4. The marker for discipleship is living by an indwelling Lord rather than by trying to imitate His outward behavior. An organic church can be defined as a group of people learning to live by Christ together. Consider how our Lord lived while on earth: God the Father indwelt Jesus by the Holy Spirit; and Jesus lived by His indwelling Father.

After Jesus ascended, He came back to earth in the Spirit to take up residence in all who trust in Him (see John 14-16; Rom. 8:1-11). For this reason Paul calls Jesus a “life-giving Spirit” (1 Cor. 15:45). Therefore, what the Father was to Jesus Christ, Jesus Christ is to you and me. He’s our indwelling Lord. The Lord declared, “As the living Father sent me, and I live because the Father, so he who feeds on Me will live because of Me” (John 6:57). Paul later wrote, “I have been crucified with Christ; it is no longer I who live, but Christ lives in me” (Gal. 2:20).

Organic churches, therefore, do not strive to be like Jesus. That only leads to failure and frustration. Jesus Himself said that without the Father, He could do nothing (see John 5:19). Jesus then said to us, “Without Me, you can do nothing” (15:5). The members of an organic church are focused on learning how to live by the indwelling life of Christ. And therein lies what being a follower—a disciple—of Jesus is all about. It’s not about trying to imitate His outward actions. It’s about imitating how He lived His peerless life—by the indwelling life of God.

Essentially, discipleship boils down to learning how to live by Christ. Jesus’ followers live by the life of their Master, just as He lived by His Father’s life. This, in fact, is the taproot of organic church life.

The practical fruit of all of the above is simply amazing. The sense of guilt, condemnation and religious duty dissipates, eclipsed by a love affair with the Lord Jesus, where each member is secure in His unconditional, relentless love for him or her. That loves spills over to God, to one another and to the lost.
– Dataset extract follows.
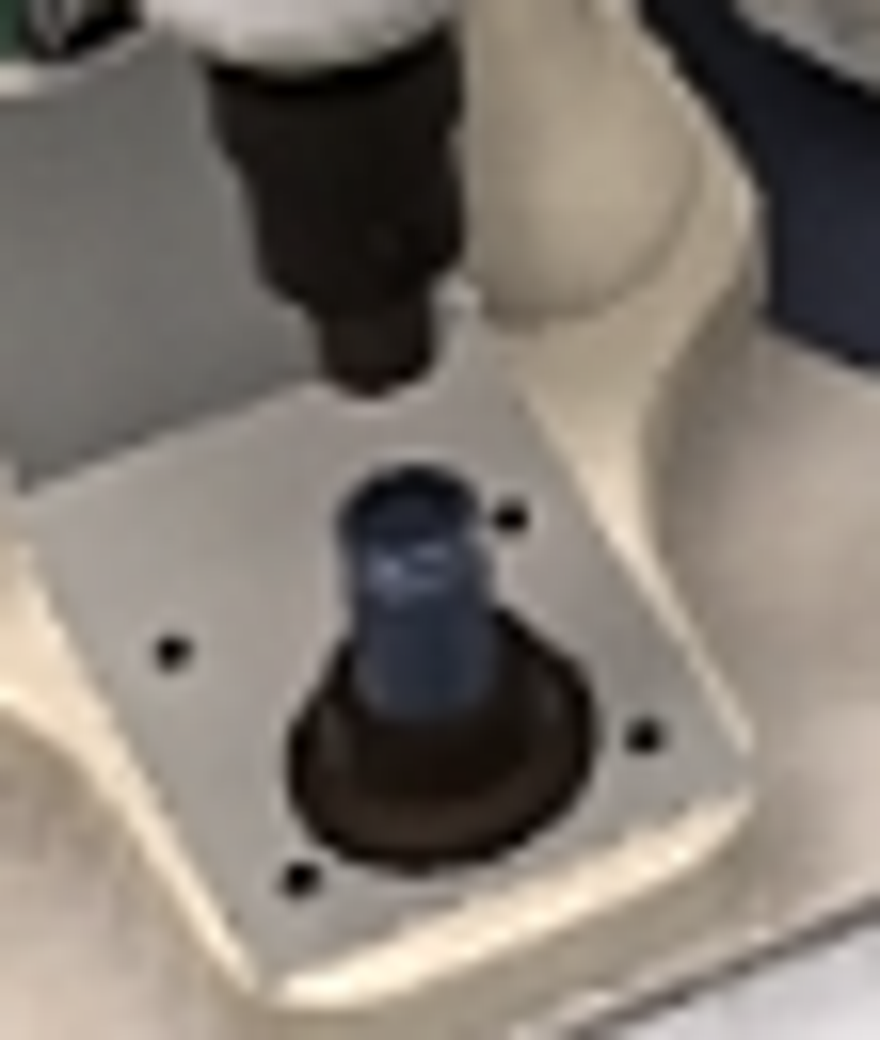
Further, their chief passion in life is to know Christ and to express Him together with their brothers and sisters.

The organic church has no clergy; yet every member is a conduit of divine life and shares it with the rest of the body. The organic church has no discipleship programs; yet every member’s relationship is an outflow of the eternal relationship between the Father and the Son through the Spirit. The organic church has no sacred buildings; yet each living room becomes the boundary between heaven and earth where God in Christ is encountered and expressed visibly.

This is the environment in which authentic discipleship takes place naturally and without effort.